After they left, he returned inside and went straight to their bedroom. For the next six hours, the only sounds in the villa, apart from the gurgling of the water, were the muffled voices in the kitchen where the servants were preparing the food for the afternoon and evening ahead. The legionaries who remained, spent the time in the stable where they took care of the horses of the dead Goths and where they awaited further instructions.

A few hours after noon, Lucia woke up to realize that she had slept for more than eight hours. The sun crossed the highest point in the sky and she felt refreshed and relieved. She shared a room with Pia, who was still sleeping, so she slowly, without disturbing the silence, refreshed herself with water from the nightstand in the corner of the room, fixed her hair, and pulled her sleeveless stola over the long tunic she was sleeping on.

She went down into the atrium to find only Cassius and Remus at the stone table packing their belongings into travel bags. Remus stood up and bowed to Lucia.

"I'm so glad you both look much better." She sat opposite Cassius and next to Remus. "Did you find something to eat?"

"Yes. Marcellus took good care of us. Thank you very much for all you have done for us. The legionaries have just informed us they are ready to escort us to Naissus." He was a man of about forty years old, and he had a hard time enduring the torture. His face showed that he still hadn't recovered from the pain in his arms, and especially in his back. "Please give our eternal gratitude to Titus and Hero. We wouldn't be alive if it weren't for them. I will return in a following days to personally thank Titus as soon as I sort all things up with the office and with Calix family." He bowed again and walked towards the gate.

It wasn't until he was gone that Lucia looked at Cassius. "You're leaving with them, aren't you?"
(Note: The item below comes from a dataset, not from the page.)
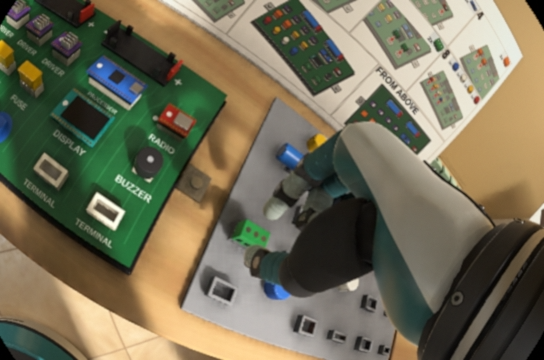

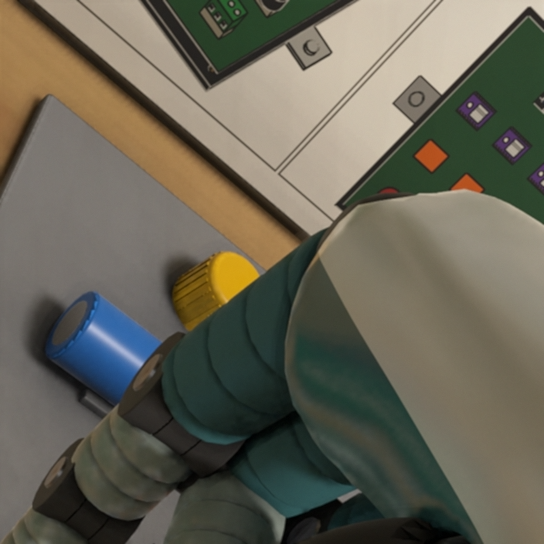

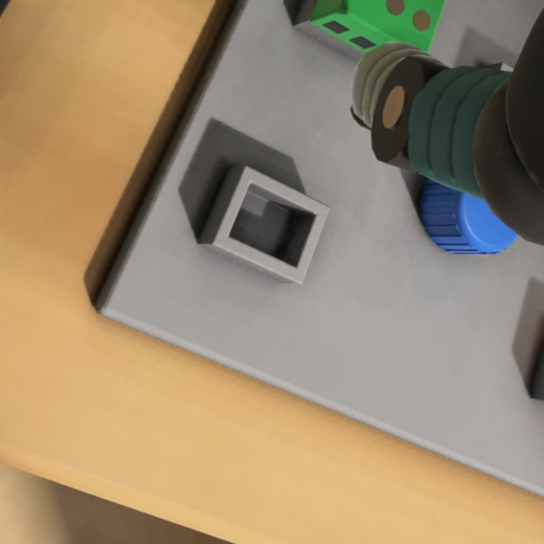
"Yes." His expression was sincere, but at the same time a little sad. She hadn't seen him like this since the first days of Alexandria. "Lucia..."
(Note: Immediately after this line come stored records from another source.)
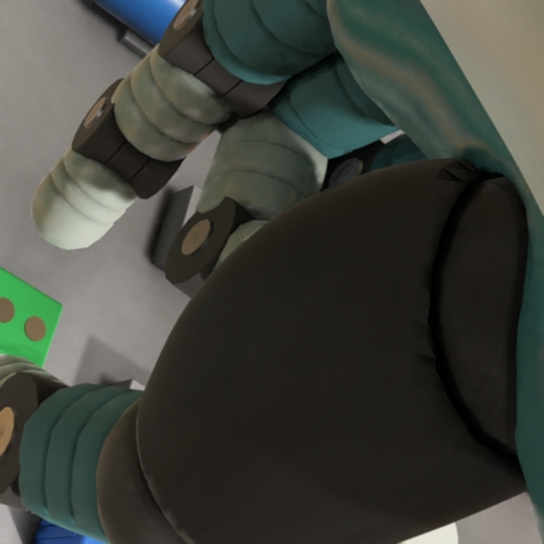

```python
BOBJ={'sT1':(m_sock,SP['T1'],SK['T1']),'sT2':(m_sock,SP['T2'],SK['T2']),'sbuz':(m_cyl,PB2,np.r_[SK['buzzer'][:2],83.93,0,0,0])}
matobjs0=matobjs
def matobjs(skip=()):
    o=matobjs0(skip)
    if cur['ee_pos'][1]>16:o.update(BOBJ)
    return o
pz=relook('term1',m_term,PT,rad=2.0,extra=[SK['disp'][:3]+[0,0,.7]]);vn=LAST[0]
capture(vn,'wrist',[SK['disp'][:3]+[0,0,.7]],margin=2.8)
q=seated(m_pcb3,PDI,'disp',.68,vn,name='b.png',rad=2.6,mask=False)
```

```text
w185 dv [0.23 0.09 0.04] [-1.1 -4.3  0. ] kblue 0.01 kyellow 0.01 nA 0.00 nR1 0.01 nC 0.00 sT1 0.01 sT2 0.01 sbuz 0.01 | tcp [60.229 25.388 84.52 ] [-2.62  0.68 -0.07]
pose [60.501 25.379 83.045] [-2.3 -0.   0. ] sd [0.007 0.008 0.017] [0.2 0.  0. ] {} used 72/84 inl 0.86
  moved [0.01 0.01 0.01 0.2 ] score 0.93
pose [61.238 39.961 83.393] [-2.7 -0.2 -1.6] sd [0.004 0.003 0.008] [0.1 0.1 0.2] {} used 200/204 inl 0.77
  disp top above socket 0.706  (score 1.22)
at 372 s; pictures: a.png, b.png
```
"I'm so sorry, Cassius." She interrupted him. "I should have stayed and been honest with you." She didn't know how to continue without hurting him. "To talk more... and explain my feelings. I shouldn't have left like that..."

"I saw how you were looking at him."

"Cass..." Lucia couldn't find the right words. "He wasn't the reason why I left."

"But he is now, isn't he?"

She didn't say anything. A quiet tear appeared in her eye and she just looked down. "I am so sorry."

He tried to get up, but Lucia stopped him by holding his arm. She wiped away a tear and looked into his eyes again. "I have to tell you what happened in Lissus."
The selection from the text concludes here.